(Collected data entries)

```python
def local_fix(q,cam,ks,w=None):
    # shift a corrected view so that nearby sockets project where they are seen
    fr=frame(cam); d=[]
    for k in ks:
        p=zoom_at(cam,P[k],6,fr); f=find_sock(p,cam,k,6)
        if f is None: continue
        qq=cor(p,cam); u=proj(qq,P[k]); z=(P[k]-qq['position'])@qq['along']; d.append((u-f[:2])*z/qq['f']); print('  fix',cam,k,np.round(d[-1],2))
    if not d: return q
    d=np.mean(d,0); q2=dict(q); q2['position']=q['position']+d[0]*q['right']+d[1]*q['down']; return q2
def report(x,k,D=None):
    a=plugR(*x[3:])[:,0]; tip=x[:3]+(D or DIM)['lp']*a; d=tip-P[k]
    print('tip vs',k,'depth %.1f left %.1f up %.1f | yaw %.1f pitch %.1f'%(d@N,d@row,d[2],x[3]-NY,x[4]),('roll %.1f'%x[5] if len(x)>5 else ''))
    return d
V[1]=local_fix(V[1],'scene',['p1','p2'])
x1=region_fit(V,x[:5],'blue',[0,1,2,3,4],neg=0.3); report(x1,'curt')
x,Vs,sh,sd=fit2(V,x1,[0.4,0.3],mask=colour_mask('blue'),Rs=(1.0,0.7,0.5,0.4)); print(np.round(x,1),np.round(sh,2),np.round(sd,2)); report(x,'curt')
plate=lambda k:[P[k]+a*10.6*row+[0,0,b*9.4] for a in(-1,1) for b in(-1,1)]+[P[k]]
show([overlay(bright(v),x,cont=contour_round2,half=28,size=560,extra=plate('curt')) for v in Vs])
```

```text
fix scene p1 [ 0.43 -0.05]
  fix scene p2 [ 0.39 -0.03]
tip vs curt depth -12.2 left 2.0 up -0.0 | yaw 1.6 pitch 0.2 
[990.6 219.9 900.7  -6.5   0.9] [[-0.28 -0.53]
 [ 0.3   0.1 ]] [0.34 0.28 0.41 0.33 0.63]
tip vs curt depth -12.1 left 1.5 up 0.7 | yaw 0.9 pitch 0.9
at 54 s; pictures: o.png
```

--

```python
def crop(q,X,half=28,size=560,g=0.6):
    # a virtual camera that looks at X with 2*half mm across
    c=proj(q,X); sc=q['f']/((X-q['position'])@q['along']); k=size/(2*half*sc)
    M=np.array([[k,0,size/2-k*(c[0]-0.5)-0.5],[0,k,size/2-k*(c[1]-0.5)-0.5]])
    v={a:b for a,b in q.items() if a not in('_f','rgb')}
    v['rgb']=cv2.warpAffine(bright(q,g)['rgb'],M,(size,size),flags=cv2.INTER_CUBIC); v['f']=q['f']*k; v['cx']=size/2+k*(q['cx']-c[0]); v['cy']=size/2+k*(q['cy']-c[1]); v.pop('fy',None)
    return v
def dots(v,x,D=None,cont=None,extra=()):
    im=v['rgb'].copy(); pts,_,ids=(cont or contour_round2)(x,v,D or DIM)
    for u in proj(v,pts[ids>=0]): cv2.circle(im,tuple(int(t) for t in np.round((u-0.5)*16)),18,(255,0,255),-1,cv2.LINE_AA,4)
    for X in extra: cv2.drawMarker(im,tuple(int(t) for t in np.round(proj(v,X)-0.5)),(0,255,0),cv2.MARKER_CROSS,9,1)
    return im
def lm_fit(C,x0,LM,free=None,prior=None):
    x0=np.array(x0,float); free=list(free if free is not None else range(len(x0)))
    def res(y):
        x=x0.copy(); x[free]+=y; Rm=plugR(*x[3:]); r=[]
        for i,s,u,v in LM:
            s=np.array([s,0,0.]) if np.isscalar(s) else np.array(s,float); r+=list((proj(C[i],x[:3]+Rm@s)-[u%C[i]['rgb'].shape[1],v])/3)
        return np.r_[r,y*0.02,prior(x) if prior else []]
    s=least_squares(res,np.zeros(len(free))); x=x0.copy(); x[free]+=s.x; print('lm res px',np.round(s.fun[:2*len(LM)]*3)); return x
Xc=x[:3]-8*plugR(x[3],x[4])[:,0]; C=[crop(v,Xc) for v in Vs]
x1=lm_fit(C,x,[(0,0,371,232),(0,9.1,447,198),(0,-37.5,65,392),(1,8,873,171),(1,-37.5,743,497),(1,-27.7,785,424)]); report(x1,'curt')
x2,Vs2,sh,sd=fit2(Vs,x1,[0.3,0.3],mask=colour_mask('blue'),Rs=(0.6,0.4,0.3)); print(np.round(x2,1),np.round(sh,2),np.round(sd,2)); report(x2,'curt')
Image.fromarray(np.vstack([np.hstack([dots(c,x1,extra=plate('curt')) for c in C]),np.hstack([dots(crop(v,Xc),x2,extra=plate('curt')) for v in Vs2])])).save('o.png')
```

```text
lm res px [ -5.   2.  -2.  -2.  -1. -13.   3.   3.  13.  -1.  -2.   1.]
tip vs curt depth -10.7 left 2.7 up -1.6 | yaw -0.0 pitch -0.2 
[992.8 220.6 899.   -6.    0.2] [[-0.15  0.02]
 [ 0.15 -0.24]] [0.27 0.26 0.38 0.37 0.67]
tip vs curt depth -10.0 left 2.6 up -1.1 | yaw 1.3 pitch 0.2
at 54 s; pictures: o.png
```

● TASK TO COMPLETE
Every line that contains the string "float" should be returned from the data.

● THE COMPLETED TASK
    x0=np.array(x0,float); free=list(free if free is not None else range(len(x0)))
            s=np.array([s,0,0.]) if np.isscalar(s) else np.array(s,float); r+=list((proj(C[i],x[:3]+Rm@s)-[u%C[i]['rgb'].shape[1],v])/3)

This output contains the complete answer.